Ca(2+) channel antagonists are useful to reduce the abnormal motility in patients with irritable bowel syndrome. We have therefore examined the effects of a newly synthesized antagonist AJG049, on voltage-dependent L-type Ca(2+) channels in gastric antrum. Intracellular recordings were made from sheets of the circular muscle layer of guinea-pig gastric antrum, with simultaneous measurement of spontaneous contraction activity, and the effects of AJG049 were studied. The effects of AJG049 on voltage-dependent Ba(2+) currents (I(Ba)) and the basal membrane currents at -70 mV in dispersed smooth muscle cells were also investigated by the use of conventional whole-cell patch-clamp techniques.

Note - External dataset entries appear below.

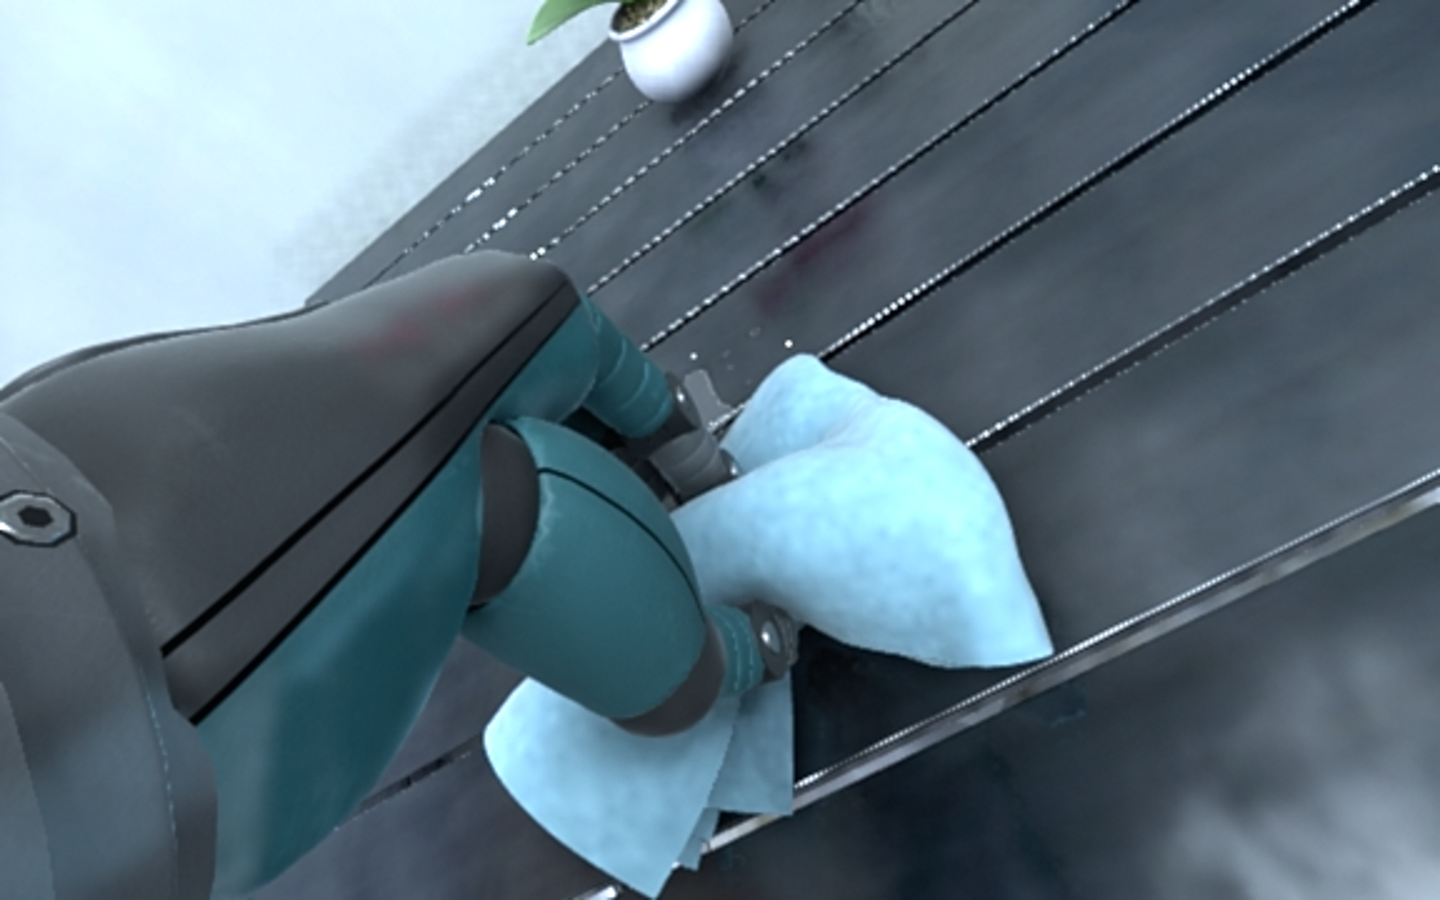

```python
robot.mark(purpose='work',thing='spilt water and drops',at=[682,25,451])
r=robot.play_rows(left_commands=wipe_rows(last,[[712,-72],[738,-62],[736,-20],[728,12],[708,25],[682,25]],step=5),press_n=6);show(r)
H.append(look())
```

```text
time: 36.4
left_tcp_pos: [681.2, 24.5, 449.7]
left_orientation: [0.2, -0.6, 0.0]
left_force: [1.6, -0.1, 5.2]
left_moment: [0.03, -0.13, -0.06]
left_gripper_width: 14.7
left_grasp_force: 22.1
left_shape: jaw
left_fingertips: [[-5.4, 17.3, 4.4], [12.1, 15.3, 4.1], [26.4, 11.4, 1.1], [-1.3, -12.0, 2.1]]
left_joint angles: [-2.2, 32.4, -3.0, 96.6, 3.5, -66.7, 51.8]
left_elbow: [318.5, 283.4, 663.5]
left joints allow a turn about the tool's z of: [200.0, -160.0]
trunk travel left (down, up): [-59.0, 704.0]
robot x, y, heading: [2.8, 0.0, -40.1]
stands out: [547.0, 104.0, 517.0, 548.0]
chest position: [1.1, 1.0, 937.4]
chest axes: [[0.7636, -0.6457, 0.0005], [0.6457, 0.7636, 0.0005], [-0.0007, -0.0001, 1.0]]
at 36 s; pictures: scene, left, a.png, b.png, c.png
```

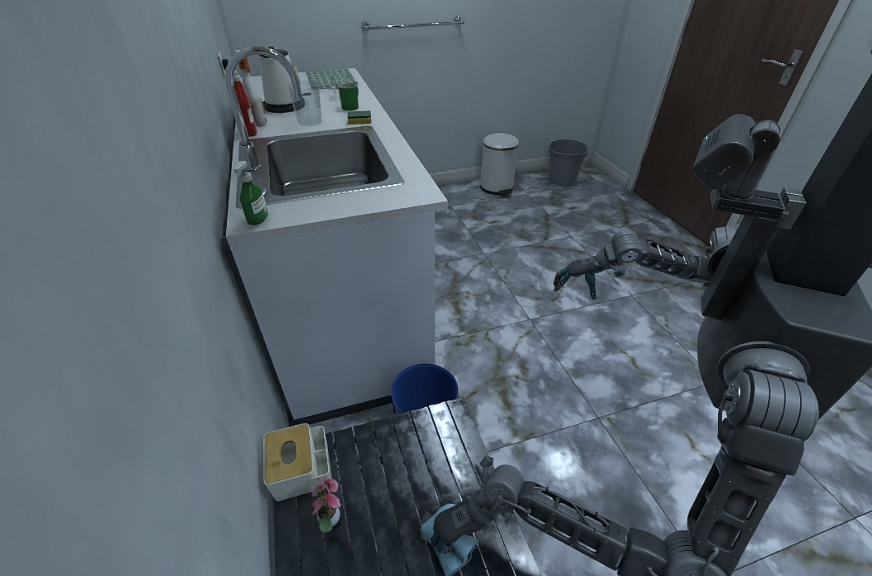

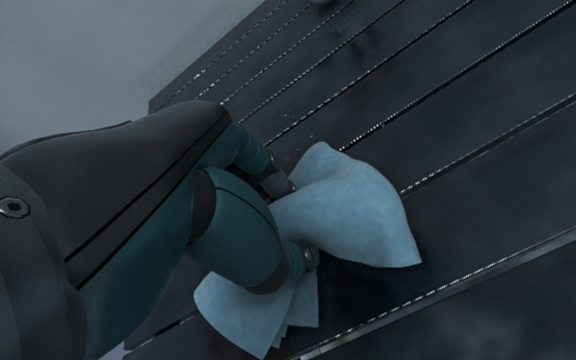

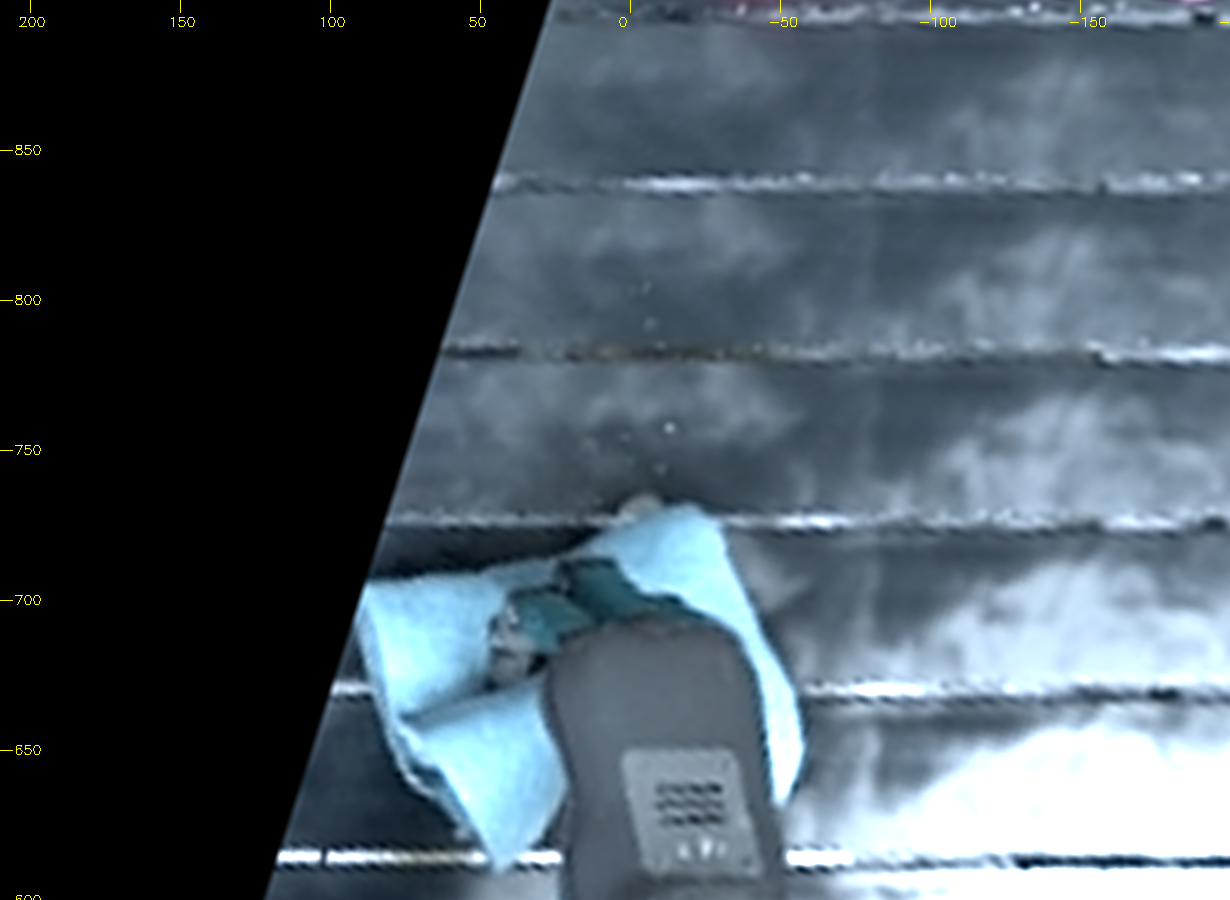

Although AJG049 (100 nM) enhanced the peak amplitude of spontaneous contractions, high concentrations (>or=10 microM) had inhibitory effects. In whole-cell configuration, AJG049 (10 nM) reversibly enhanced the peak amplitude of I(Ba) in a voltage-dependent manner whilst high concentrations (>or=100 nM) suppressed the peak amplitude in a concentration- and voltage-dependent manner. AJG049 (300 nM) caused little shift in the activation curve at a holding potential of -70 mV although the voltage dependence of the steady-state inactivation was shifted to more negative potentials by 5 mV in its presence. AJG049 caused a delay of the recovery from the inactivated state of I(Ba). Furthermore, AJG049 reduced the amplitude of the basal membrane currents at -70 mV in a concentration-dependent manner. These results suggest that AJG049 possesses a dual action on voltage-dependent Ca(2+) channels in circular layer of guinea-pig antrum.